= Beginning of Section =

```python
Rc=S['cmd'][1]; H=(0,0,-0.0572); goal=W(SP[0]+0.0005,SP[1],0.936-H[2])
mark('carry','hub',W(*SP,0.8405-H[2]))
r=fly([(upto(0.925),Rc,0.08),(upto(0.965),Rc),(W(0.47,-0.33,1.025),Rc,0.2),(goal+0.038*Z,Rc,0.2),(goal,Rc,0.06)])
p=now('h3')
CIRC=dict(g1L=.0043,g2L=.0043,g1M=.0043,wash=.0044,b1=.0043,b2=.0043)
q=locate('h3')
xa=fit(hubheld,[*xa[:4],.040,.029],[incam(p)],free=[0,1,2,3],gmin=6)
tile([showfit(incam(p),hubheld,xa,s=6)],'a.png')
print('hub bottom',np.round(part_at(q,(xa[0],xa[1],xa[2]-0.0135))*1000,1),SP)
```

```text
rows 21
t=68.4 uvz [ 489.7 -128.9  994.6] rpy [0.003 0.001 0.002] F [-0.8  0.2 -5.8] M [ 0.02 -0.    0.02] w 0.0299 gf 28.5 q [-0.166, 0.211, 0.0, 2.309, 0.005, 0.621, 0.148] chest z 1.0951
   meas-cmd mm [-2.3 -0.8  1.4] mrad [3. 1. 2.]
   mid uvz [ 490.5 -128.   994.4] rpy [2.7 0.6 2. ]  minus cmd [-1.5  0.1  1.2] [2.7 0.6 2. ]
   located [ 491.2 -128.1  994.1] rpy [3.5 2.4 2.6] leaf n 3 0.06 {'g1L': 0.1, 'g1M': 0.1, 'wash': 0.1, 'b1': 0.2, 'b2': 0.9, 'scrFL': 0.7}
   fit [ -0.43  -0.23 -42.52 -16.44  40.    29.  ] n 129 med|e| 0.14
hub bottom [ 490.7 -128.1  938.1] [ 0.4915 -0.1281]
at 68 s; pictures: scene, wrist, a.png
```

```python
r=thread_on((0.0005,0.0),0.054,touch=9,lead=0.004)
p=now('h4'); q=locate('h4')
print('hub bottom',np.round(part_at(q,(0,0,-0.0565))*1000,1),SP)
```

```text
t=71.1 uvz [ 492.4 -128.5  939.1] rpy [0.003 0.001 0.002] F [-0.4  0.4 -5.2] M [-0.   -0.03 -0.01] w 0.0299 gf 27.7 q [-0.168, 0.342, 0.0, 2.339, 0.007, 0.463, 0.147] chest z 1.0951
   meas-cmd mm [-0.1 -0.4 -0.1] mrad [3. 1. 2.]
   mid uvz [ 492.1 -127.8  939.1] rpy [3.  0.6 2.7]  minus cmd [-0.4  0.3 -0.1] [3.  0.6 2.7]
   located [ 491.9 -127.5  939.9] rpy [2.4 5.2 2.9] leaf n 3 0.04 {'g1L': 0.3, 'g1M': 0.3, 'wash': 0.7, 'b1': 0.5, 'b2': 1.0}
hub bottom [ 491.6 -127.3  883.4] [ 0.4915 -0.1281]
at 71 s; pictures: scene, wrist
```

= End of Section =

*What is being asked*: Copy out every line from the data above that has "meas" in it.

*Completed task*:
   meas-cmd mm [-2.3 -0.8  1.4] mrad [3. 1. 2.]
   meas-cmd mm [-0.1 -0.4 -0.1] mrad [3. 1. 2.]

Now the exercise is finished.